Thursday, February 28, 2013

Two Steps Forward, One Step Back (Isn't Even That Great of a Metaphor)

Yesterday evening, I got pretty deeply triggered, and stuck in some old trauma. We experience trauma not only from things that happen directly to us  - "I was hurt, I could have been killed, my boundaries were deeply violated" - but also from what happens to the people around us - "I see her being hurt, I see him almost being killed, I see them being targeted"- and in our experiences of helping other people to deal with and start to heal from their own trauma. This vicarious trauma is just as real as what we directly experience - by seeing other's pain, and by working with them on it, to do this at all, we need empathy. And to do it well, we need a great deal of compassion, a word that comes from the Latin for co-suffering. None of us (healers of any sort) get in and stay in this for the money; a lot of the actual work of helping people heal is unpaid, and a lot of the most physically demanding jobs in health care are poorly paid. The well-paid work requires extensive education, and there are easier ways to make a buck with that level of education. We are healers because we can't not be - we see suffering in others and we can't help but want to help alleviate that suffering.

But in addition to the toll the conditions of our work can often take on us - the modern hospital can look a lot like a factory floor, and everyone has too many patients, and too much they're supposed to do for them to not, at the very least, be completely worn down by the end of the shift - the trauma we bear witness to everyday takes its own toll, and can bring our own trauma back to the surface. And it doesn't necessarily matter how similar or different our experiences are - caregiving is emotionally intense work, and being truly present and compassionate means that we're going to be affected by what we witness.

So, back to the title of this post. I'm really fond of telling people that recovery from emotional trauma isn't linear, and that doesn't just mean we'll occasionally have setbacks. To present the analogy of a physical wound, a wound can be fresh and bleeding - that's acute trauma. It can also be oozing a bit, still not through the initial healing process, where we hopefully process it and recover enough to go on with some sort of regular rhythm of life, whether it's the old one or a new one. Or it can be an old scar, that we think we're through with...but sometimes we have to break up old scar tissue because it's putting restrictions on our life, and sometimes scars ache.

Just because we're breaking up that scar tissue - or even if some change in our life makes that scar ache intensely - doesn't mean we've taken too many "steps back" in our own process of recovery. And forgetting that lesson, that truth that I've told so many other people, had me beating myself up for a while - something that was far more harmful to me than being triggered - until I could say to a housemate that I had gotten triggered, and was greeted with acceptance and concern, and not judgment. Only then could I realize that I wasn't treating myself with acceptance, but with judgment.

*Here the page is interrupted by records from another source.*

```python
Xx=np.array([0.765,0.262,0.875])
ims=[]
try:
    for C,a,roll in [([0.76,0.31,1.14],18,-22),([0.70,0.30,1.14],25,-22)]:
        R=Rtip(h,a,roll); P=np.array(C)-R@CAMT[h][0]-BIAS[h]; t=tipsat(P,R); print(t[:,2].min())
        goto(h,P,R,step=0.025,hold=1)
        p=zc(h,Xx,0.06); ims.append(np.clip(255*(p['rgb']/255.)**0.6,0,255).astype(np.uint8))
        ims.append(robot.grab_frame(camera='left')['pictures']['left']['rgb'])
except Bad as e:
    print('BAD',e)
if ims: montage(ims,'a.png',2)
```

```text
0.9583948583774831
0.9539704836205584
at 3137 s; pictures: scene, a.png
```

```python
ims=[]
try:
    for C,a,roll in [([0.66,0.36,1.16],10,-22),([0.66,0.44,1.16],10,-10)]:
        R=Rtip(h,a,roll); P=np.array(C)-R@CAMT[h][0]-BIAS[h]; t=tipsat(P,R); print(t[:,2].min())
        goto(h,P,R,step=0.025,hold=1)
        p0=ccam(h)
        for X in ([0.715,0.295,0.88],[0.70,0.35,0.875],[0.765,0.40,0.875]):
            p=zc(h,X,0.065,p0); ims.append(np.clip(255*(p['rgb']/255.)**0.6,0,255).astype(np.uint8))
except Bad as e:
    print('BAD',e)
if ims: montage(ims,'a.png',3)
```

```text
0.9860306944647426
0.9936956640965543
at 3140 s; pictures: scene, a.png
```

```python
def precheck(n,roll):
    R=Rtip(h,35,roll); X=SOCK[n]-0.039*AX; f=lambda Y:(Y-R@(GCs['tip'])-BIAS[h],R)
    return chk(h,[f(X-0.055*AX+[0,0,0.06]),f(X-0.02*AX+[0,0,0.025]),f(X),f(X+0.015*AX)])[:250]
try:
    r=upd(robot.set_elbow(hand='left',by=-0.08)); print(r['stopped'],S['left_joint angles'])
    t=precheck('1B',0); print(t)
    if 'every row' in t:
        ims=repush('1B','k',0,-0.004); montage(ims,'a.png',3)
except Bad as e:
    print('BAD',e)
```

Burnout is an ever present danger for caregivers - in the past, when I was street medicing intensely, and supporting people who had gone through incredibly traumatizing experiences, I began to feel it not when those things made my own experiences of trauma ache, but when I couldn't accept those aches as a part of being human. Instead, I saw them as a weakness on my part. Being a strong, competent healer doesn't mean never suffering ourselves - it means being able to be compassionate to others, and then, going and being compassionate toward oneself. If I'm not being compassionate to myself, I'll have too much going on with my own emotional wounds to be able to put my own concerns aside while I'm working with someone else - and I won't be able to make, in the moments I'm working with them, their own needs my true focus. As my own unprocessed trauma piles up, I'll be a patient trying to take care of other patients, and the first rule I learned about street medicing is "don't create another patient".

I think the most important lesson I've been taught in the last couple of months was one thing a preceptor had us repeat when she was showing us Emotional Freedom Technique ("tapping") - every time she had us mention an anxiety we had, it was always in the form of "even though ______, I completely love and accept myself". No amount of intellectual understanding of how our own experiences of trauma work, and how we can be affected by vicarious trauma can replace telling that message to ourselves like we mean it, until we really mean it.

More and more, I think the two best guardians against burnout are, first, not pushing down our own feelings, and, second, being part of a community that will remind us that we need to be compassionate toward ourselves when we forget to be. Learning to say "yes, even though I have witnessed suffering, and that suffering sometimes stirs up my own past experiences of suffering, I completely love and accept myself. The scars I bare are a part of what makes me the person I am today, a unique being worthy of compassion just like every other human being. I completely love and accept myself, scars and all" is vital. I could probably do this work for a while without completely loving and accepting myself, scars and all - but to do it for a lifetime, compassion needs to not be a solely outward facing thing, and I'm glad I've got people in my life who will remind me of that anytime I forget. After all, I do the same for them.